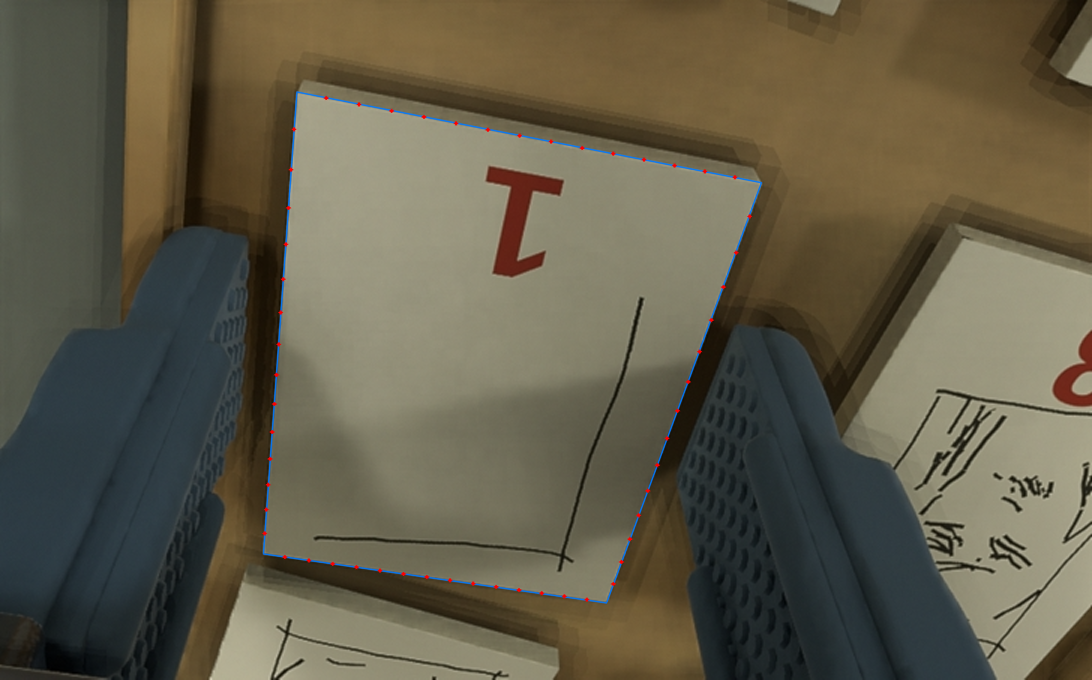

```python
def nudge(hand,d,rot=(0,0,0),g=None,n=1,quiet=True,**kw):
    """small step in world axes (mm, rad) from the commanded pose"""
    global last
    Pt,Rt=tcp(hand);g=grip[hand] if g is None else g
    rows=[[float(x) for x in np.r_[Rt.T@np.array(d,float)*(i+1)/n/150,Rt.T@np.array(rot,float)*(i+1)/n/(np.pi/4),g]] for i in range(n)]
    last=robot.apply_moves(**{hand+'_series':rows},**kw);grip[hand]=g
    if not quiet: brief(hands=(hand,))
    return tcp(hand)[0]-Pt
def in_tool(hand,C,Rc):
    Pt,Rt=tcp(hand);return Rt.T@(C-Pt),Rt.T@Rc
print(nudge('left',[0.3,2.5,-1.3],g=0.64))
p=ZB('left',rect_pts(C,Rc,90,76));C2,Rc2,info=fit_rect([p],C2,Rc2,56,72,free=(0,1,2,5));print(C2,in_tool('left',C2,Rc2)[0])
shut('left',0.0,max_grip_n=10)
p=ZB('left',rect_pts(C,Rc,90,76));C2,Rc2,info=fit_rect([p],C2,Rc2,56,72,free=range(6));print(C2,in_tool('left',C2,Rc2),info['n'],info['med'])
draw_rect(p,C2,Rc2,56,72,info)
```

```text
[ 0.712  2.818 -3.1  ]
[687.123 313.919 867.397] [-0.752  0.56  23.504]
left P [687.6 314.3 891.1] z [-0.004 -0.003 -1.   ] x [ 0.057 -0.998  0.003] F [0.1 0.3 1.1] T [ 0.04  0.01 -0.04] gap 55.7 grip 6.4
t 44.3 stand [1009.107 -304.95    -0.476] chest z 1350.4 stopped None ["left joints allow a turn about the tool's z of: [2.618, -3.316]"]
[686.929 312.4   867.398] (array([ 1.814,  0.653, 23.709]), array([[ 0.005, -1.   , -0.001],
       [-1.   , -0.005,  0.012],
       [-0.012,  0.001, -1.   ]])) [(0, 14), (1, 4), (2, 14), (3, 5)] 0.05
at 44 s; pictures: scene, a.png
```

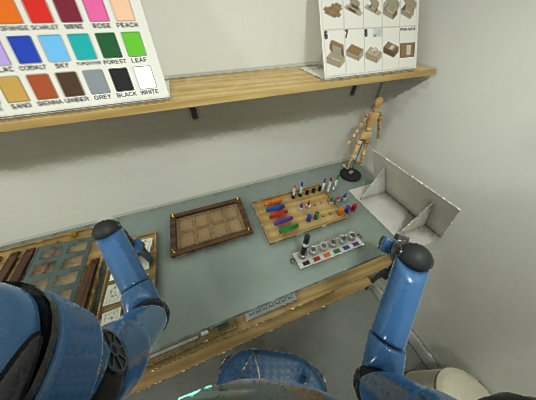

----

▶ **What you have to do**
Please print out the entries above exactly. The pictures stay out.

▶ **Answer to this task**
```python
def nudge(hand,d,rot=(0,0,0),g=None,n=1,quiet=True,**kw):
    """small step in world axes (mm, rad) from the commanded pose"""
    global last
    Pt,Rt=tcp(hand);g=grip[hand] if g is None else g
    rows=[[float(x) for x in np.r_[Rt.T@np.array(d,float)*(i+1)/n/150,Rt.T@np.array(rot,float)*(i+1)/n/(np.pi/4),g]] for i in range(n)]
    last=robot.apply_moves(**{hand+'_series':rows},**kw);grip[hand]=g
    if not quiet: brief(hands=(hand,))
    return tcp(hand)[0]-Pt
def in_tool(hand,C,Rc):
    Pt,Rt=tcp(hand);return Rt.T@(C-Pt),Rt.T@Rc
print(nudge('left',[0.3,2.5,-1.3],g=0.64))
p=ZB('left',rect_pts(C,Rc,90,76));C2,Rc2,info=fit_rect([p],C2,Rc2,56,72,free=(0,1,2,5));print(C2,in_tool('left',C2,Rc2)[0])
shut('left',0.0,max_grip_n=10)
p=ZB('left',rect_pts(C,Rc,90,76));C2,Rc2,info=fit_rect([p],C2,Rc2,56,72,free=range(6));print(C2,in_tool('left',C2,Rc2),info['n'],info['med'])
draw_rect(p,C2,Rc2,56,72,info)
```

```text
[ 0.712  2.818 -3.1  ]
[687.123 313.919 867.397] [-0.752  0.56  23.504]
left P [687.6 314.3 891.1] z [-0.004 -0.003 -1.   ] x [ 0.057 -0.998  0.003] F [0.1 0.3 1.1] T [ 0.04  0.01 -0.04] gap 55.7 grip 6.4
t 44.3 stand [1009.107 -304.95    -0.476] chest z 1350.4 stopped None ["left joints allow a turn about the tool's z of: [2.618, -3.316]"]
[686.929 312.4   867.398] (array([ 1.814,  0.653, 23.709]), array([[ 0.005, -1.   , -0.001],
       [-1.   , -0.005,  0.012],
       [-0.012,  0.001, -1.   ]])) [(0, 14), (1, 4), (2, 14), (3, 5)] 0.05
at 44 s; pictures: scene, a.png
```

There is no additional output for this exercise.